Background Vitiligo is an acquired depigmentary disorder of the skin and hair which results from selective destruction of melanocytes. Serological typing and genotyping of human leukocyte antigen (HLA) have shown discrepancies in HLA associations with vitiligo in different ethnic populations.
Methods Polymerase chain reaction sequence-specific primer (PCR-SSP) method was used to analyze the distribution of HLA-DQA1 and -DQB1 alleles among 187 patients with vitiligo and 273 healthy controls through Epi Info version 6 package (Centers for Disease Control and Prevention, Atlanta, GA, USA).
Results The frequencies of HLA-DQA1*0302 (OR = 1.98, Pc < 0.01), -DQB1*0303 (OR = 3.14, Pc < 0.001), and -DQB1*0503 (OR = 3.36, Pc < 0.05) alleles were significantly increased in patients with vitiligo compared with controls, and HLA-DQA1*0501 (OR = 0.40, Pc < 0.01) allele frequency was highly decreased. HLA-DQA1*0302 (OR = 5.19, Pc < 0.001), -DQA1*0601 (OR = 2.95, Pc < 0.05), -DQB1*0303 (OR = 4.50, Pc < 0.001), and -DQB1*0503 (OR = 6.69, Pc < 0.001) alleles were positively associated, whereas HLA-DQA1*0501 (OR = 0.05, Pc < 0.001) allele was negatively associated with childhood vitiligo patients, and HLA-DQB1*0303 (OR = 2.76, Pc < 0.001) allele was positively associated with adult vitiligo patients compared with controls. The frequency of HLA-DQB1*0303 (OR = 3.72, Pc < 0.001) allele was significantly increased in localized vitiligo patients vs. controls, whereas HLA-DQA1*0302 (OR = 2.47, Pc < 0.01), -DQB1*0303 (OR = 2.67, Pc < 0.01), and -DQB1*0503 (OR = 4.46, Pc < 0.01) allele frequencies were significantly increased and -DQA1*0501 (OR = 0.27, Pc < 0.01) allele frequency was highly decreased in generalized vitiligo patients.

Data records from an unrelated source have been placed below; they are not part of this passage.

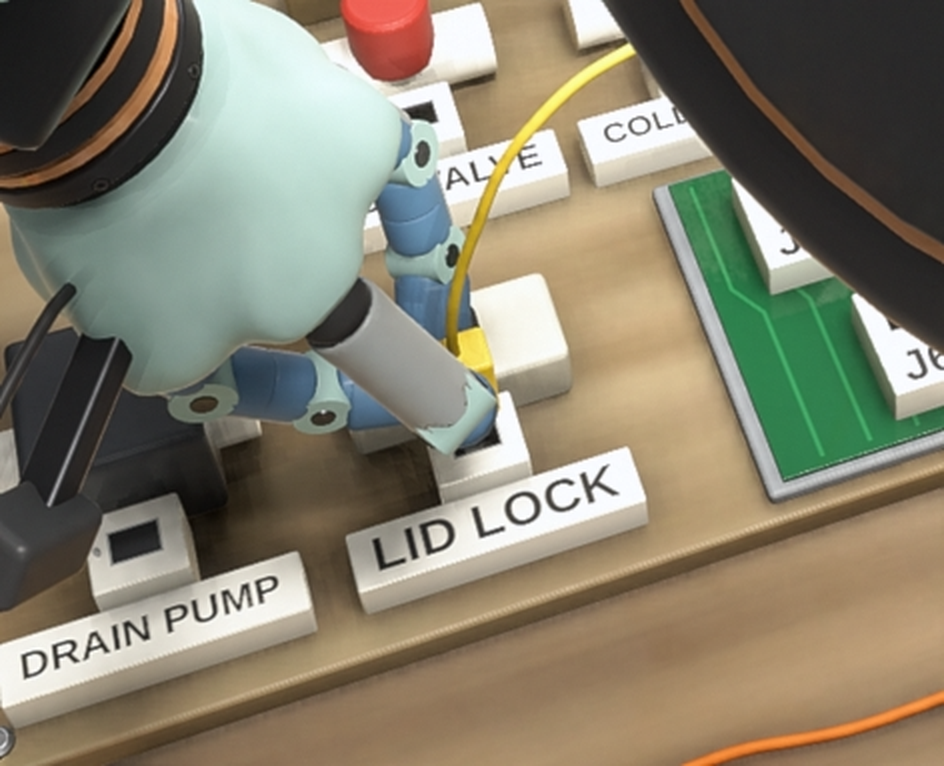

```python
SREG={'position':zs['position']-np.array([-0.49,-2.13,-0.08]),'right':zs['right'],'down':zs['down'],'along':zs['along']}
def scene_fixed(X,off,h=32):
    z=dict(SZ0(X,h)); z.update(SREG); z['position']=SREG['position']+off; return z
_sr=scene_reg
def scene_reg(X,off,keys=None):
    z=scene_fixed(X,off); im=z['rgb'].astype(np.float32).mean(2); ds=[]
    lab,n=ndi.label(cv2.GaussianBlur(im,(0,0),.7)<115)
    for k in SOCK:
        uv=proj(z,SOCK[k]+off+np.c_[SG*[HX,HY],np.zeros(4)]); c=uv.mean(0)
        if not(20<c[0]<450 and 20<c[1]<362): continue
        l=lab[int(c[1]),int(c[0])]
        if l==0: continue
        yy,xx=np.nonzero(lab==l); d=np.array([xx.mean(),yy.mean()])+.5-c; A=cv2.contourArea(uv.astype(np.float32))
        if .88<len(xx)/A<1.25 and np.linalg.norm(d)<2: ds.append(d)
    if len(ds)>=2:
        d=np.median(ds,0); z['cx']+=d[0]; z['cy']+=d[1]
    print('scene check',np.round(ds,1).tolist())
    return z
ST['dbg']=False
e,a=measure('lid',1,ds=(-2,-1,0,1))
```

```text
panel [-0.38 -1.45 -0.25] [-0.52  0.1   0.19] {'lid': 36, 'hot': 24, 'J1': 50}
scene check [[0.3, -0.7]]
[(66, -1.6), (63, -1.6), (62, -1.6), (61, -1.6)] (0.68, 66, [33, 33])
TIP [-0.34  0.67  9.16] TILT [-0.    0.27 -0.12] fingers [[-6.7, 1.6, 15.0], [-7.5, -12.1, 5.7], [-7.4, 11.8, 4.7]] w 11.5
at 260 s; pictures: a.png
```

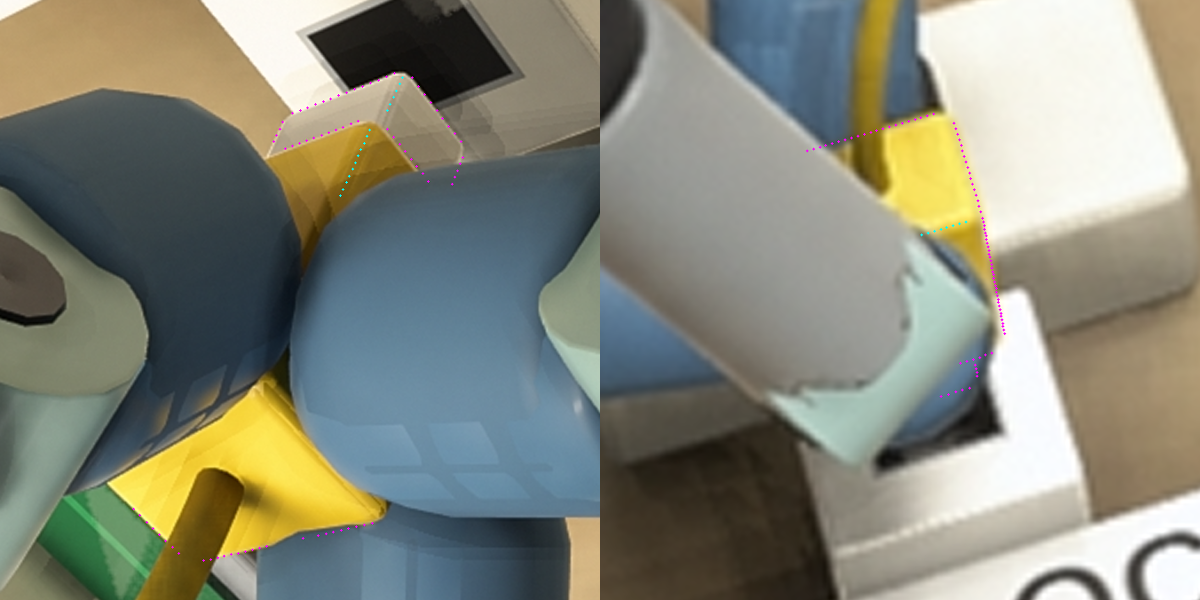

Conclusions HLA-DQA1*0302, -DQA1*0601, -DQB1*0303, and -DQB1*0503 alleles could be susceptible alleles of vitiligo, while HLA-DQA1*0501 allele could be a protective allele in Chinese Hans. There may be different genetic backgrounds between vitiligo patients of childhood and adult, localized and generalized.